Line Dance News

5-6-7-8 Your Way To A Better You!

Category: Larry B

Murph’s Country Music Barn

Looking for a fun family oriented evening of live music and dancing, Then Murph’s Country Music Barn is the place to be on Saturday evenings. Free Line Dance lessons from 6:30 to 7:30 pm, Live Music from 7:30-11:30 pm. Open Dance between the band sets. Large Dance Floor, Good Food and Down Home Friendly people.

Just take I-24 to Exit 19, North on Maxey Road 2 miles to a 4-way stop. Left on Stroudsville Road the left on Winters Road.

Admission is $7.00 per person.

We have a growing and loyal group of line dancers who are always happy to show new comers the dances we are currently doing or working on.  So next time you are looking for a fun evening out; think of Murph’s Country Music Barn in Cedar Hill TN.

One of our favorite dances to Fire Ball(River Bank by Lynn Card) requested every weekend during open dance.  Our dances range from Country to Pop and a FUN is the main ingrediant.  Check out link below.. We have fun and laughs on the dance floor.. All are welcome, No Experience needed. We will always do dances everone can enjoy and accomplish.

Murph FireBall

Line Dance Fitness Returns to Austin Peay State University

line-dance-fitness-classes-392823Clarksville, Tennessee  August 19, 2016

Larry B will be back at Austin Peavy State University Foy Center with a Line Dance Fitness class every Wednesday afternoon 5-5:50 pm.  The Fall Schedule starts Monday August 22!

Tell your friends and family, If someone is not affiliated with the Foy and wants to attend a class, they can buy a guest pass for the day or buy a membership

Join Larry every Wednesday starting August 23, 2016 at the Foy Center, Marion St, Clarksville, TN 37040.  A  class to get you moving and having fun exercising through line dance.  Line Dancing is not just to Country Music, we utilize all music genre.  See you on the dance floor..

Larry B. Richards – Line Dance Instructor, Clarksville, TN

·         Line dance instructor of 16 years
·         Current lead instructor at Murph’s Country Barn, Cedar Hill, TN
·         Line dance experience of over 19 years
·         Apprentice by World Champion line dance instructors/choreographers Jamie            Marshall (TN) and John Robinson (IN)
·         Understudy of 8 years to Stella Cabeca, FL
·         Licensed by BMI/ASCAP and the American Caller’s Association – website, including a blog, dedicated to the dance community to inform the benefits of dancing:  Strengthening bones and muscles, tone your entire body, improve posture and balance, reduce stress and tension, boost memory, improve flexibility, weight loss, increase energy and increase mental capacity.


What is Line Dance?

line dance photo

A line dance is a choreographed dance with a repeated sequence of steps in which a group of people dance in one or more lines or rows without regard for the gender of the individuals, all facing the same direction or facing each other, and executing the steps at the same time. Line dancing is practiced and learned in country-western dance bars, social clubs, dance clubs and ballrooms. It is sometimes combined on dance programs with other forms of country-western dance, such as two-step, western promenade dances, and as well as western-style variants of the waltz, polka and swing. Line dances have accompanied many popular music styles since the early 1970s including pop, swing, rock and roll, disco, Latin (salsa suelta), rhythm and blues and jazz.

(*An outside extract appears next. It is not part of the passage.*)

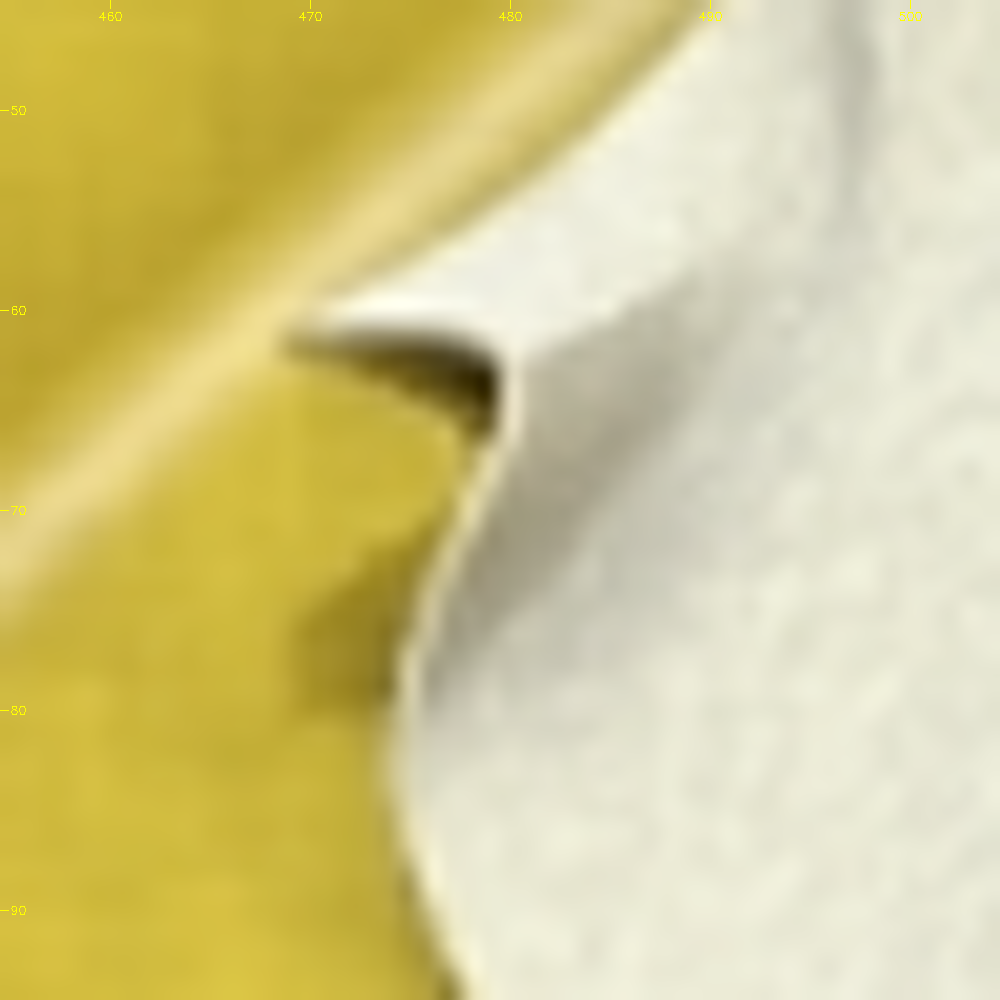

The Madison was a popular line dance in the late 1950s. At least five-line dances that are strongly associated with country-western music were written in the 1970s, two of which are dated to 1972: “Walkin’ Wazi” and “Cowboy Boogie”, five years before the disco craze created by the release of Saturday Night Fever in 1977, the same (approximate) year the “Tush Push” was created. The Electric Slide was a Disco-based line dance created and popularized in the mid-1970s.

Over a dozen line dances were created during the 1980s for country songs. The 1980 film Urban Cowboy reflected the blurring of lines between country music and pop, and spurred renewed interest in country culture, and western fashion, music, and dance. “Boot Scootin’ Boogie” was choreographed by Bill Bader in October 1990 for the original Asleep at the Wheel recording of the song of the same name. The Brooks and Dunn version of the song has resulted in there being at least 16 line dances with “Boot Scootin’ Boogie” in the title, including one by Tom Maddox and Skippy Blair.

The 1992 hit “Achy Breaky Heart” by Billy Ray Cyrus helped catapult western line dancing into the mainstream. In 1994 choreographer Max Perry had a worldwide dance hit with “Swamp Thang” for the song “Swamp Thing” by The Grid. This was a techno song that fused banjo sounds in the melody line and helped to start a trend of dancing to forms of music other than country.